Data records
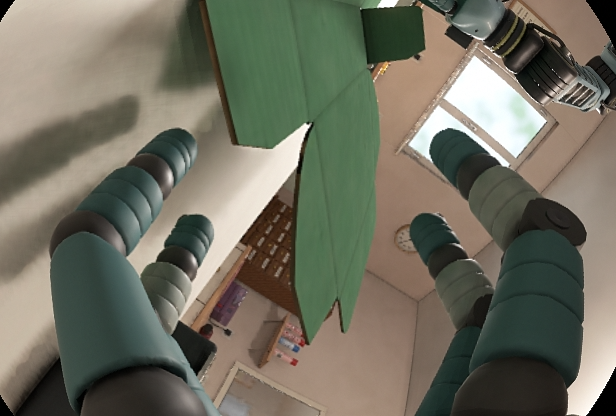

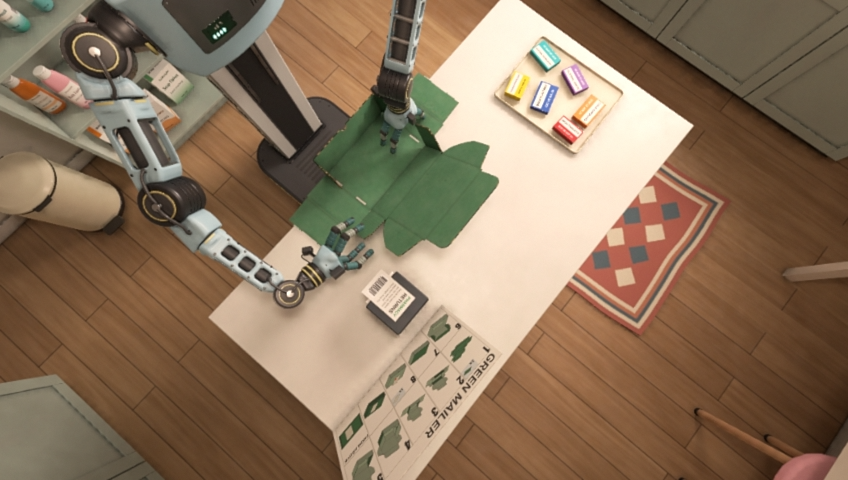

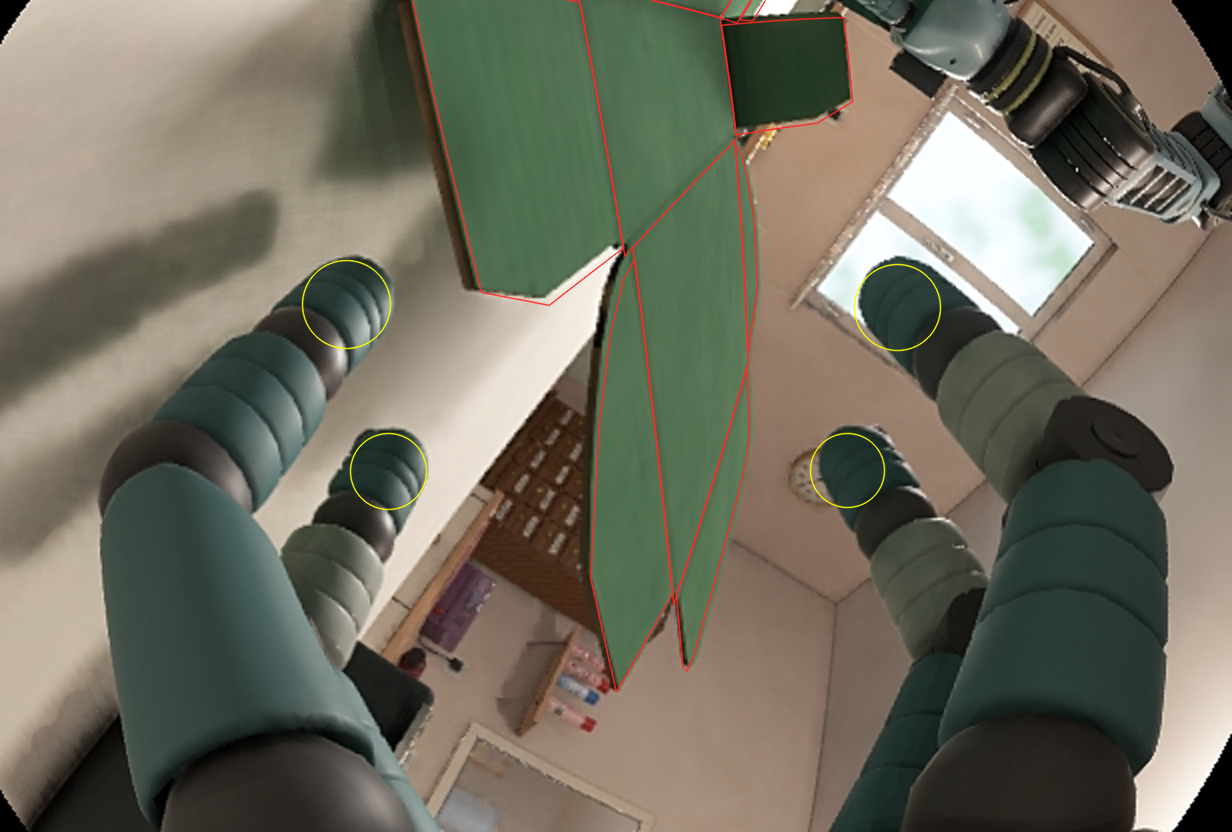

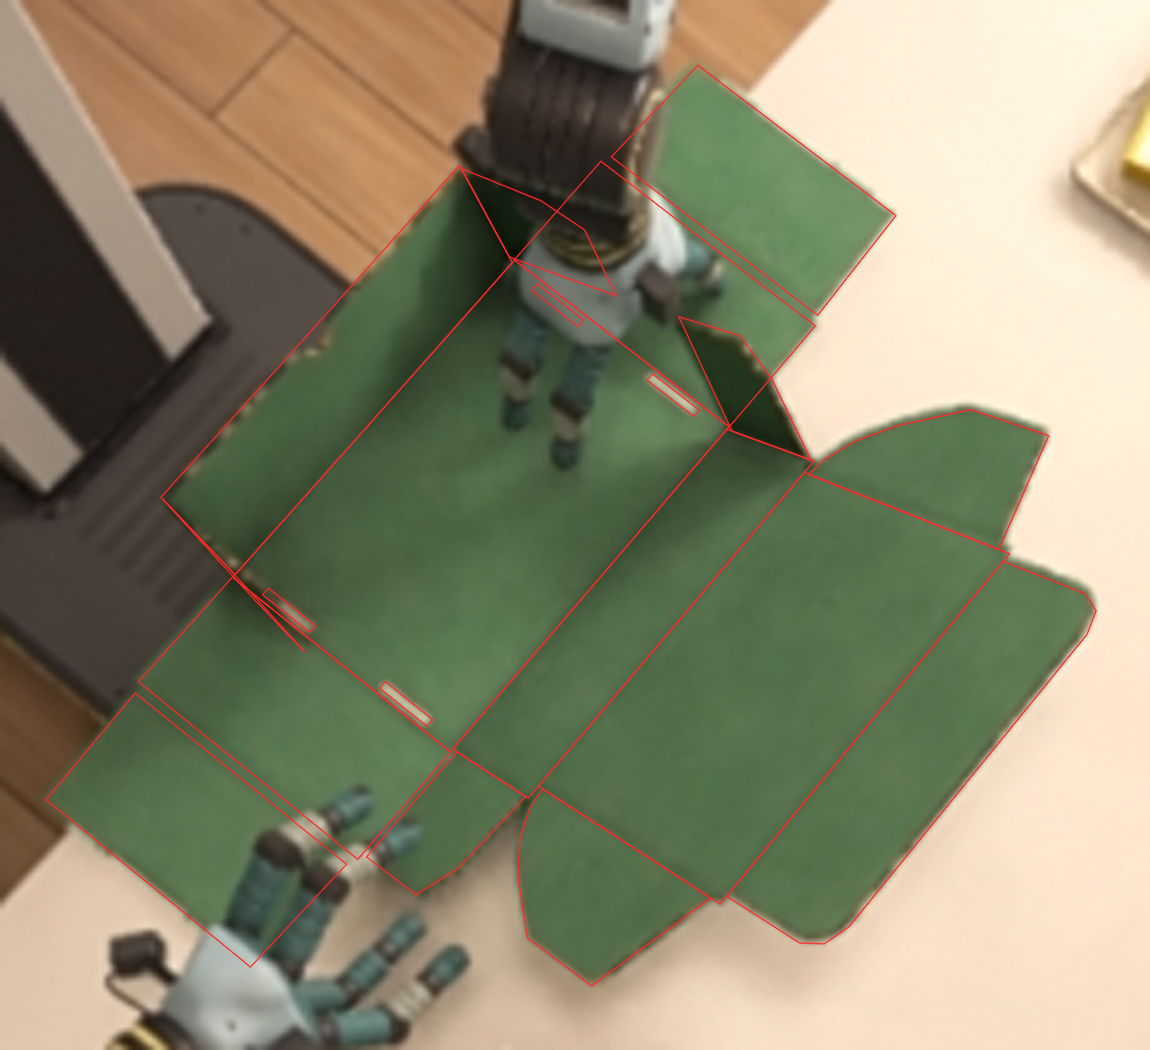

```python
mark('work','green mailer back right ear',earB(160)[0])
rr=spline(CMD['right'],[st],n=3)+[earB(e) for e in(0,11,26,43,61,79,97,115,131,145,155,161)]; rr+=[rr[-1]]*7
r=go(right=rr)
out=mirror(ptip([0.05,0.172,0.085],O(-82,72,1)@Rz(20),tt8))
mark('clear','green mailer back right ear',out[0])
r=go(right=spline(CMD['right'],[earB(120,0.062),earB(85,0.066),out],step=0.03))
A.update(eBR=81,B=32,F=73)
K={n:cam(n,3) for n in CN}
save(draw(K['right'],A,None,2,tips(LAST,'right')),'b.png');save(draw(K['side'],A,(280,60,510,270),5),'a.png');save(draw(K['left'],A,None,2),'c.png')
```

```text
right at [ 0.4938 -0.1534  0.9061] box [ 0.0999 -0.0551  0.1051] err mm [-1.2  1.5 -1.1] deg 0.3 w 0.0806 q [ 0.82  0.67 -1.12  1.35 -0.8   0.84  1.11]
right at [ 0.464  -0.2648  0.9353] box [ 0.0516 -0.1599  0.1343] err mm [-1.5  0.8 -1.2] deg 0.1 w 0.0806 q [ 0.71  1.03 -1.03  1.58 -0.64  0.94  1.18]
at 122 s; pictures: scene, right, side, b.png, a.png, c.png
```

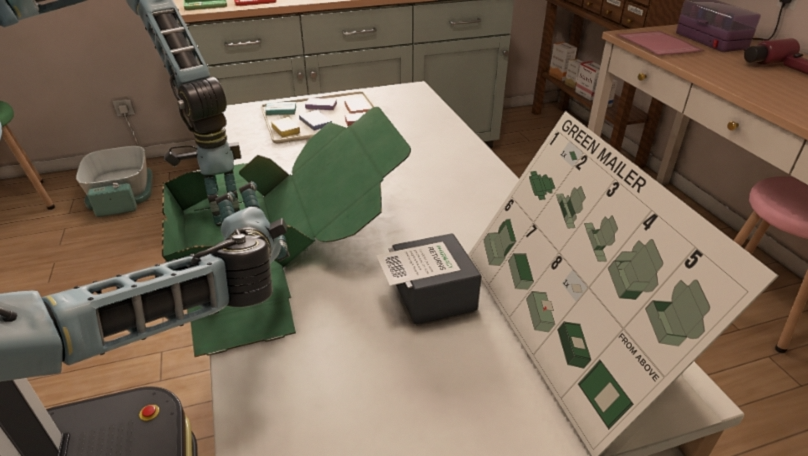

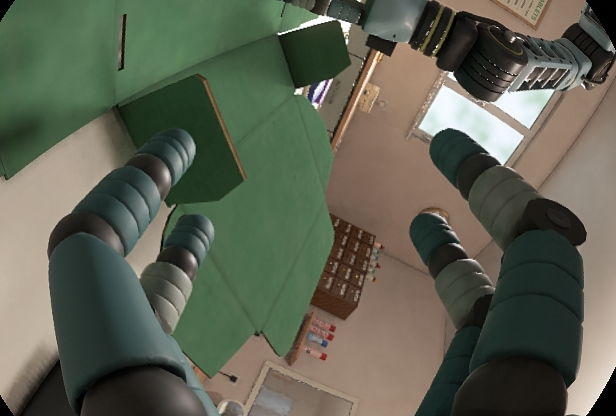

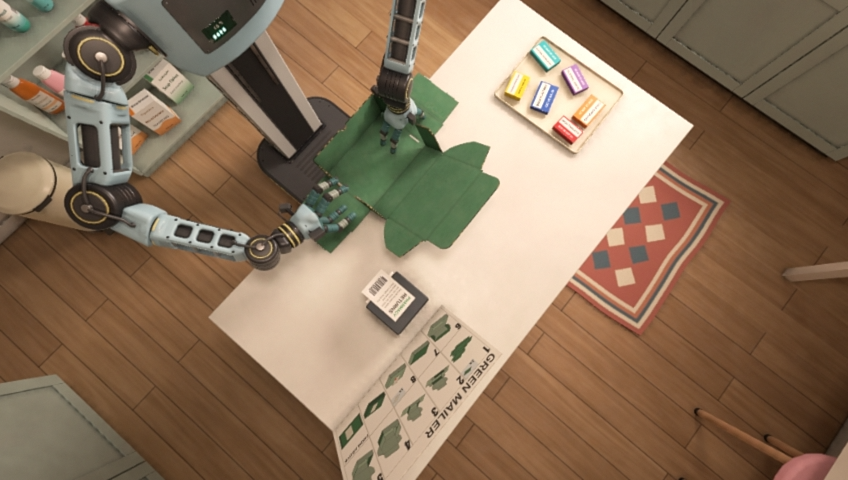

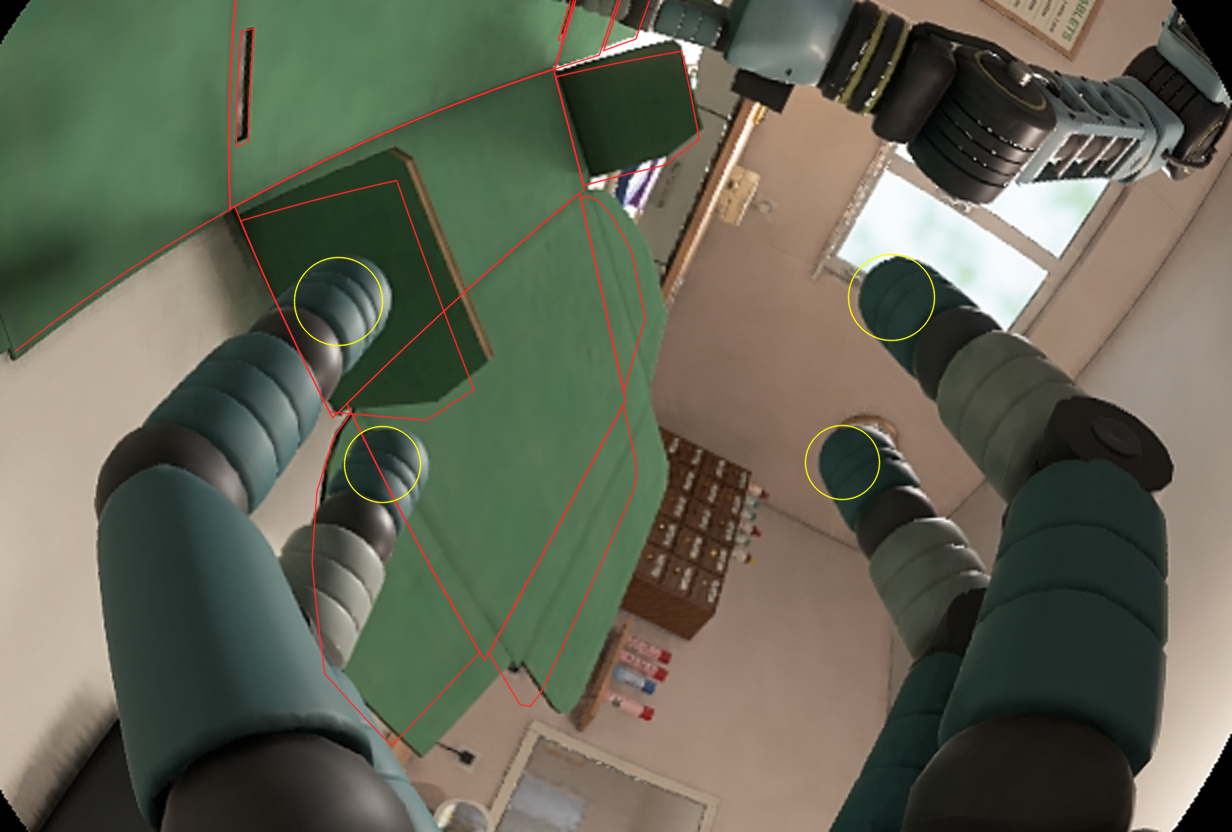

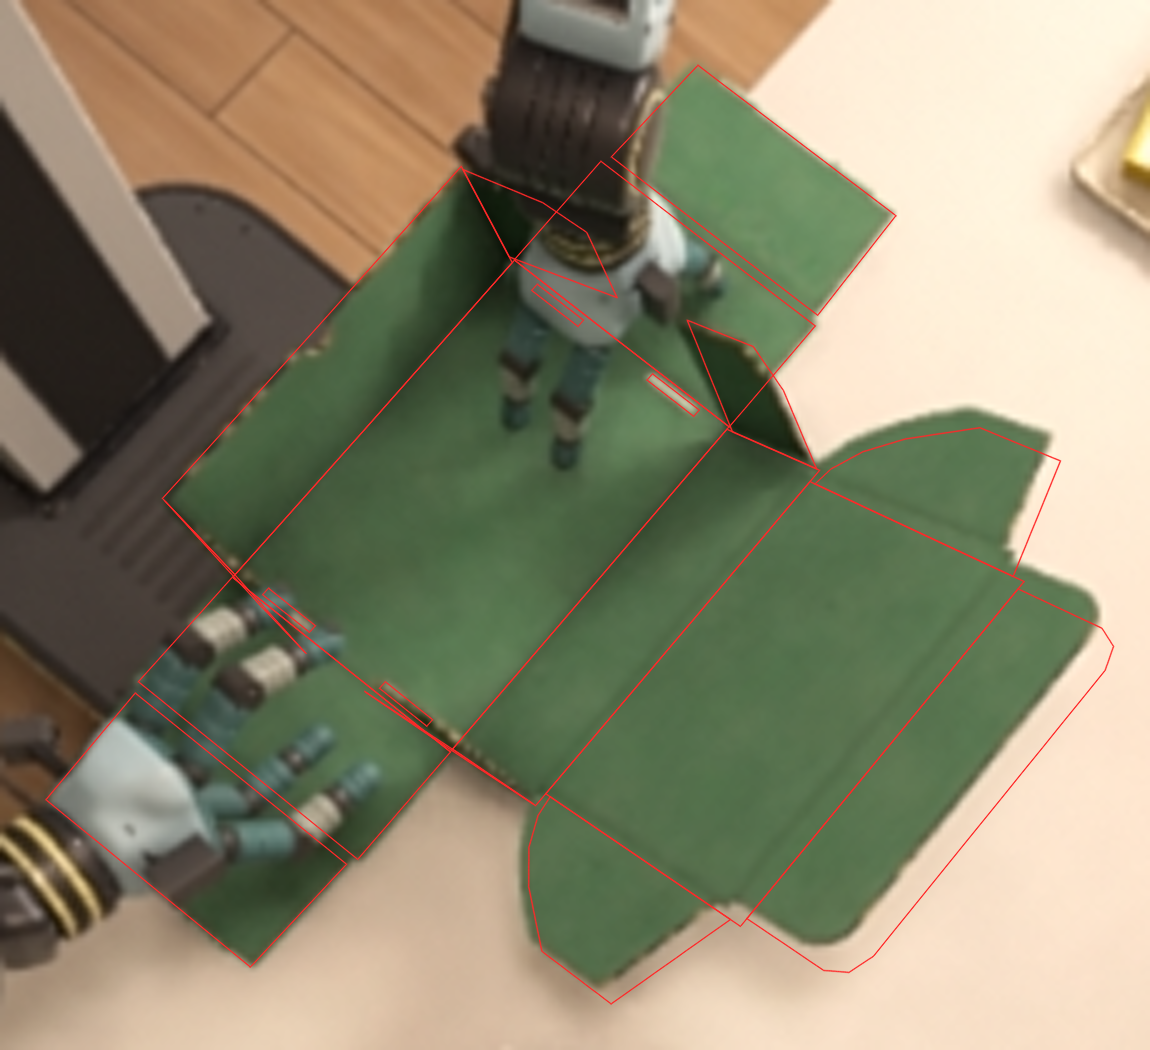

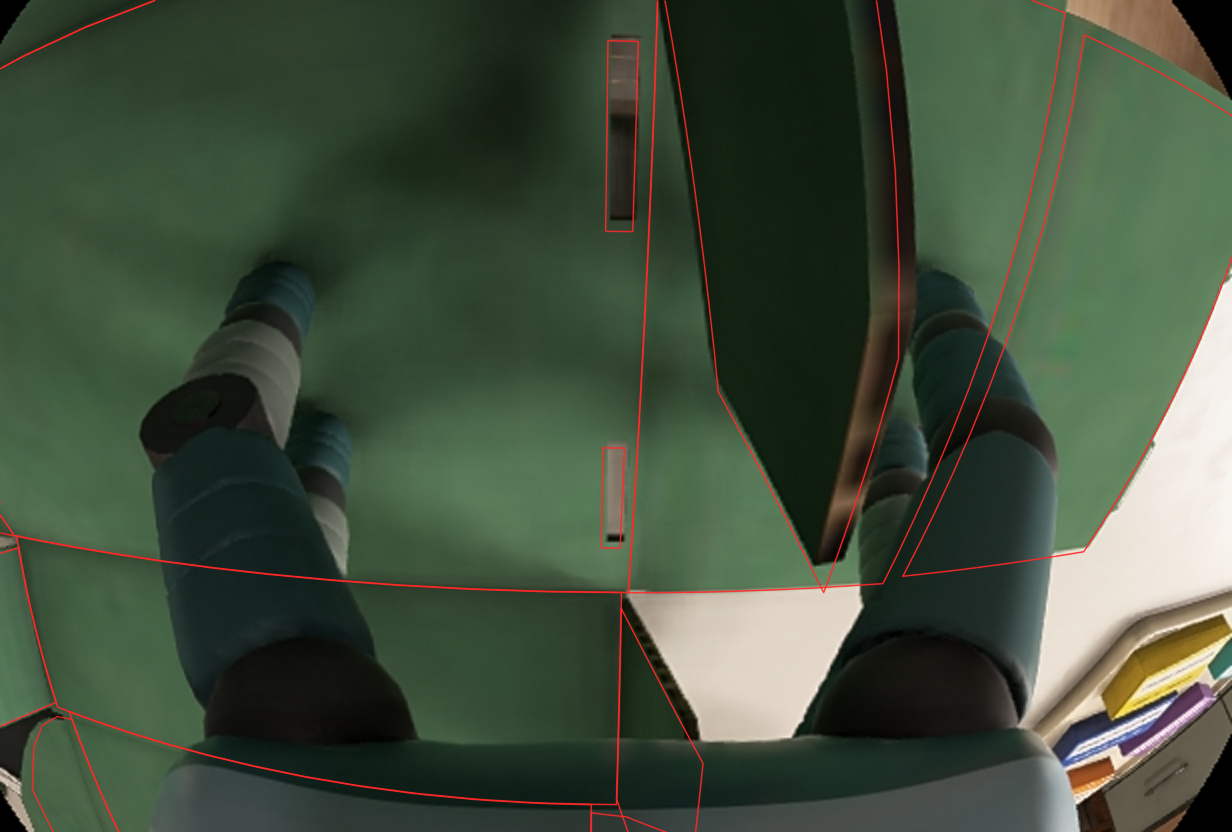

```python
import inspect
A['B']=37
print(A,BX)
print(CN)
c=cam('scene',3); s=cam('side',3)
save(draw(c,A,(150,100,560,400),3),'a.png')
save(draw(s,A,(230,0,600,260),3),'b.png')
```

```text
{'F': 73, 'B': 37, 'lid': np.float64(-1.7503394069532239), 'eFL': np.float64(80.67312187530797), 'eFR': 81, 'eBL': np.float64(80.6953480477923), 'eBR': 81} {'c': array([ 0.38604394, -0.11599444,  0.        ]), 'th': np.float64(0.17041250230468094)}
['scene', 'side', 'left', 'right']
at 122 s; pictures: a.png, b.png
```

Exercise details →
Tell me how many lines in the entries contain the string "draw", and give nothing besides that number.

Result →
3